Mercedes-AMG boss Tobias Moers has confirmed to TopGear.com that the Project One hypercar will cost €2.275m (£1.97m at current exchange rates, £2.37m including tax) and be limited to a run of 275. Set to be revealed at the Frankfurt show in September - with first customers getting their cars in 2019 - it will be the most direct transfer of F1 technology into a road car yet.
“It’s pure F1 technology,” Moers tells us. “It’s a 1.6-litre engine, it still revs to 11,000rpm, but idles at 1,280rpm. All the electric components are from F1 - the crank motor, the split turbo, the front axle is driven by electric motors. Even the battery cells are F1, the most expensive cells on the planet.”

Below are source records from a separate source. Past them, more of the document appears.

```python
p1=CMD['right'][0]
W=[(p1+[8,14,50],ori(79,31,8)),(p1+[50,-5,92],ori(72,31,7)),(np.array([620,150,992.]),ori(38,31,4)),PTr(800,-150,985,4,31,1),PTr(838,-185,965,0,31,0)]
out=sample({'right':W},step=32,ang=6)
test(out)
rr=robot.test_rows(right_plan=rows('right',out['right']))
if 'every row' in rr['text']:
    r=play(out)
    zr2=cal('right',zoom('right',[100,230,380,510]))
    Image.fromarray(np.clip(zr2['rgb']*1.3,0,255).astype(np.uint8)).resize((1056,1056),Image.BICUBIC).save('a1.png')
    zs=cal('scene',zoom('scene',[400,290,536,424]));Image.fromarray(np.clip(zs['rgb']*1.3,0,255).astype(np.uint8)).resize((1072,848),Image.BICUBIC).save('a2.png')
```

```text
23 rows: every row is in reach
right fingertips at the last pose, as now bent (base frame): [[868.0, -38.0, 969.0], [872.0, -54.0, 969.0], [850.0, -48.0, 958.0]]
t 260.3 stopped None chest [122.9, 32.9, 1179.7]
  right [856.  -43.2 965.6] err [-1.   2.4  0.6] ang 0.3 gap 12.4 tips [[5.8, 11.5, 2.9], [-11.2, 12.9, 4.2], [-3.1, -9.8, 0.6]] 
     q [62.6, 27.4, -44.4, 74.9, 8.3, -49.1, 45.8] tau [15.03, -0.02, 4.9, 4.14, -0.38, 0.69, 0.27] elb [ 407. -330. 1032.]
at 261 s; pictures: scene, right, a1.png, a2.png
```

There’s still no official word on power output, although the general consensus is around 1000bhp, and Moers wouldn’t be drawn into making any performance claims: “I’m not saying it’s the fastest road car ever, I’m not chasing top speed, I don’t want to put any numbers on the table.”
What he will be doing, though, is wading into the murky world of Nürburgring lap times: “Yes, we’ll do it, come back to me at a later date. For hypercars none really does it, but you’ll see a time from us.”
And what about the car’s core character? You’d rightly expect a car spawned directly from F1 to be massively track-focused… though apparently, that’s not the plan. “My task is to make it a car you can use everyday,” Moers said. “You don’t need an F1 team, you don’t need special gas, you don’t need anything, you just push the button, it fires up and you drive away. That’s a challenge.”